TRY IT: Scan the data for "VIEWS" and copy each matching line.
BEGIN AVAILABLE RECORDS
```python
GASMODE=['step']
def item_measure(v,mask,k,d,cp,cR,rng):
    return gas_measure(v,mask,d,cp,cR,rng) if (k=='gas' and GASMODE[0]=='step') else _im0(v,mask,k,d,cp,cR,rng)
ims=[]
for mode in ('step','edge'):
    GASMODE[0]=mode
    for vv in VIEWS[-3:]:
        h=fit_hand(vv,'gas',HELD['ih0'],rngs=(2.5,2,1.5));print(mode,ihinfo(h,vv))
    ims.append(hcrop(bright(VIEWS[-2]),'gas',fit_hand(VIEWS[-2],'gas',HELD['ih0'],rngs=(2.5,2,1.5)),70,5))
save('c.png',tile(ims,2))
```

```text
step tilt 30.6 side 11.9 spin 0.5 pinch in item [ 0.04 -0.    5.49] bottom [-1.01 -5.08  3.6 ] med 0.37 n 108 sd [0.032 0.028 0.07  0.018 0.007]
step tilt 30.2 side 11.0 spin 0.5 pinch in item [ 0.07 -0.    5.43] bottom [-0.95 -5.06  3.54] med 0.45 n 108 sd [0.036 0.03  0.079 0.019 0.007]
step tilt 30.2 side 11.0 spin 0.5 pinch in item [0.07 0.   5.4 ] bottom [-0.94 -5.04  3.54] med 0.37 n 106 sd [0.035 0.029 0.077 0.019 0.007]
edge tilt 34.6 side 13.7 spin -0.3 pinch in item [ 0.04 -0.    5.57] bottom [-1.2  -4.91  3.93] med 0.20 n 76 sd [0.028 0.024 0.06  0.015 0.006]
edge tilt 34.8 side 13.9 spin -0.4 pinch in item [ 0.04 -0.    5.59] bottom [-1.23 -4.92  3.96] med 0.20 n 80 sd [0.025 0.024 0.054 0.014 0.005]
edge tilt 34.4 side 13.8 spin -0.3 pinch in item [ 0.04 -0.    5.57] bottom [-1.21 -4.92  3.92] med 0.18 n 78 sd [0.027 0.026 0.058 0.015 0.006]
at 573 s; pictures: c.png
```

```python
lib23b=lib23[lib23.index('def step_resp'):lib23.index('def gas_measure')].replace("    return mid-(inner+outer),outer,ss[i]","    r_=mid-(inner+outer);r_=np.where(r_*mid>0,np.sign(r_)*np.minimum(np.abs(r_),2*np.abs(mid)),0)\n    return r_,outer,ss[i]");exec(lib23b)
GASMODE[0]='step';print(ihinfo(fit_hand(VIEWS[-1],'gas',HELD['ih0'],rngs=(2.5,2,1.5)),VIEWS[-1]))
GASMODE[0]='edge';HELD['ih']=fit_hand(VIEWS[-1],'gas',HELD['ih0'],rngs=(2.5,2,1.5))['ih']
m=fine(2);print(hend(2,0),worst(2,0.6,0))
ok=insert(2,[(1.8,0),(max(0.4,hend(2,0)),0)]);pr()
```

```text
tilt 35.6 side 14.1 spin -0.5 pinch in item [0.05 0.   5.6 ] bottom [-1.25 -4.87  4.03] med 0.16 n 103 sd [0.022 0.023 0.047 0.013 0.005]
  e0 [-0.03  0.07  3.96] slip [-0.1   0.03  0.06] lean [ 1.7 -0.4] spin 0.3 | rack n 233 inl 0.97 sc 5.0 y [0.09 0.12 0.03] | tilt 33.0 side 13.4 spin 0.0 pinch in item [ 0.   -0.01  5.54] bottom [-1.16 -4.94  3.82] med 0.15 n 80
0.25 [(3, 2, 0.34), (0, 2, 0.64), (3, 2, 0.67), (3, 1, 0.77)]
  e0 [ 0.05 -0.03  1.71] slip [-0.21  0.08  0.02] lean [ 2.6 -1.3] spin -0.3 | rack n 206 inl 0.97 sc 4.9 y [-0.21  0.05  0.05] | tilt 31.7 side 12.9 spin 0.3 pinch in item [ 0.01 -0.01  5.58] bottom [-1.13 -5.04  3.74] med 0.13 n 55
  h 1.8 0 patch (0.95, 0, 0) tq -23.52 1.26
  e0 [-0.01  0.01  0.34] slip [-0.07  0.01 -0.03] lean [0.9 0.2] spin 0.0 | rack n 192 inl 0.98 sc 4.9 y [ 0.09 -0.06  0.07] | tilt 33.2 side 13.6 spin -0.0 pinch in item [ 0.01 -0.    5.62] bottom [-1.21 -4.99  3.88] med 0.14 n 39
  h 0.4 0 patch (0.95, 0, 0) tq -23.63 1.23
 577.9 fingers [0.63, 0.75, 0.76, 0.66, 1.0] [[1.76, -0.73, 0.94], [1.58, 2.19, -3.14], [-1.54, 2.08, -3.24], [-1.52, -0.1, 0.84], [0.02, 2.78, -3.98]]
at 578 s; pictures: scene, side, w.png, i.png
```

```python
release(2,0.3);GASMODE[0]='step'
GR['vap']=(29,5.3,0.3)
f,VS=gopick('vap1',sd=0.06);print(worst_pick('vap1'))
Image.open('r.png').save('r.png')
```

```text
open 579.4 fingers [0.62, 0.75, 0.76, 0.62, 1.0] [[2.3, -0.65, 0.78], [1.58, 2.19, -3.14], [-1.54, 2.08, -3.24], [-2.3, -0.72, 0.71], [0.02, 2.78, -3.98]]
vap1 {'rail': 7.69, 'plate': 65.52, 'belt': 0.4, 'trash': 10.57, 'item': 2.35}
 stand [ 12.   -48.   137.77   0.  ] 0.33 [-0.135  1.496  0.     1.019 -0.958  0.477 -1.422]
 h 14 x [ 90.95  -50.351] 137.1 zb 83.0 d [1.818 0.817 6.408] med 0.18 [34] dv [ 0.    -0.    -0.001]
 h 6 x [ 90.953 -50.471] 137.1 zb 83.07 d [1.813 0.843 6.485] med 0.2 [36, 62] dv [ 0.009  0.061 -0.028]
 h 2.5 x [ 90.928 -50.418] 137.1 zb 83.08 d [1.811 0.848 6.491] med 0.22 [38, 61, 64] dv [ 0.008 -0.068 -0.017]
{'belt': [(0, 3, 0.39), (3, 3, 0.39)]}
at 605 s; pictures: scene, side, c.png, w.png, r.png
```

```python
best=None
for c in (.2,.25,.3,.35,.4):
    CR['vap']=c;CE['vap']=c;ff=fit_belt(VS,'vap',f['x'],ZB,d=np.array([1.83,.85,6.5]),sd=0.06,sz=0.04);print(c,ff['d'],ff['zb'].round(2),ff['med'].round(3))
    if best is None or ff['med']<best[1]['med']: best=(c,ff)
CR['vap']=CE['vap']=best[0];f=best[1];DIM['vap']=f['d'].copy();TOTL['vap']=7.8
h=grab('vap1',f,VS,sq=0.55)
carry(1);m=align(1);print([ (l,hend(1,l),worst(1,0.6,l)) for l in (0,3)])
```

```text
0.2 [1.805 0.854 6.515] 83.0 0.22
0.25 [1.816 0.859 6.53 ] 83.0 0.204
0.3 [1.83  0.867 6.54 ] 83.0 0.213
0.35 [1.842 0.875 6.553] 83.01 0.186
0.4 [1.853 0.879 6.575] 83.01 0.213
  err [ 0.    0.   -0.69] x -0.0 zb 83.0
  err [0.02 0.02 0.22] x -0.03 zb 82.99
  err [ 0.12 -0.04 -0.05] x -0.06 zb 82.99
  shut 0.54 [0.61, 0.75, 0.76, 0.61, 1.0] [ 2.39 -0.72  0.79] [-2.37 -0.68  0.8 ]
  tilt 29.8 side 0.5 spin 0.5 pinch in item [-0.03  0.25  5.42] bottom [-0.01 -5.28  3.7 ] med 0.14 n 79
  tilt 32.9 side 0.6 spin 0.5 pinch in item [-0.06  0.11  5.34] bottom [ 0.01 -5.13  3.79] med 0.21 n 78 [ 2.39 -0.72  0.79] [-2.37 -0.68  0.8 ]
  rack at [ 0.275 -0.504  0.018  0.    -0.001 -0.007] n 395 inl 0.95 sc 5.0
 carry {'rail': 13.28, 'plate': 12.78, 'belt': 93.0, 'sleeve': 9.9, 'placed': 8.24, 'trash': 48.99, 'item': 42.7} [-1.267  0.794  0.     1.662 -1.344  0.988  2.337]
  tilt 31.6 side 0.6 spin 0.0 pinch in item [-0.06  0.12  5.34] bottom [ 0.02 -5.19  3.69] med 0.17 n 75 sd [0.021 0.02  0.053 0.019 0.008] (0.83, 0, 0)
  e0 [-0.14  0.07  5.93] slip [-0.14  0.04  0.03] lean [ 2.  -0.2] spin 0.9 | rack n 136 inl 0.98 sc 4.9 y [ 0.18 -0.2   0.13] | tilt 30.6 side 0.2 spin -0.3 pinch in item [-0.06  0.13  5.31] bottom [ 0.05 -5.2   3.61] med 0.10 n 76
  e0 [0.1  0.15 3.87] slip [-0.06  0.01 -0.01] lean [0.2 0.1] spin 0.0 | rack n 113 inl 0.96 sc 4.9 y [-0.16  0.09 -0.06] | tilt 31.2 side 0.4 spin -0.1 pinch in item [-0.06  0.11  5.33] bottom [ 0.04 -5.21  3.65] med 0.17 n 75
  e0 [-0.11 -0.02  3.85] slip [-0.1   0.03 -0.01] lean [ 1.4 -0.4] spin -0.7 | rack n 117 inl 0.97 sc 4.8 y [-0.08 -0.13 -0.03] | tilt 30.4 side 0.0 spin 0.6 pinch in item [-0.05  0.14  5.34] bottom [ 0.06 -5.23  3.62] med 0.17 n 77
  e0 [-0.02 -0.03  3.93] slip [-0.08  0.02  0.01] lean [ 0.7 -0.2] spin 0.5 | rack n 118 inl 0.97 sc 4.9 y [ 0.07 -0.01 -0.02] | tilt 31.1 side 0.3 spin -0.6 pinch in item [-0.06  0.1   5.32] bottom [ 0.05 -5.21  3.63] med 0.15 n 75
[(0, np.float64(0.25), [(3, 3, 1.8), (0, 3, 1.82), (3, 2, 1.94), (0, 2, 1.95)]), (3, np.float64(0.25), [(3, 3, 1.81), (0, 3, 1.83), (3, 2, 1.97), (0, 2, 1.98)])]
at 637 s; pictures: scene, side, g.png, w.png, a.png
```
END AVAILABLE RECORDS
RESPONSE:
    for vv in VIEWS[-3:]:
    ims.append(hcrop(bright(VIEWS[-2]),'gas',fit_hand(VIEWS[-2],'gas',HELD['ih0'],rngs=(2.5,2,1.5)),70,5))
GASMODE[0]='step';print(ihinfo(fit_hand(VIEWS[-1],'gas',HELD['ih0'],rngs=(2.5,2,1.5)),VIEWS[-1]))
GASMODE[0]='edge';HELD['ih']=fit_hand(VIEWS[-1],'gas',HELD['ih0'],rngs=(2.5,2,1.5))['ih']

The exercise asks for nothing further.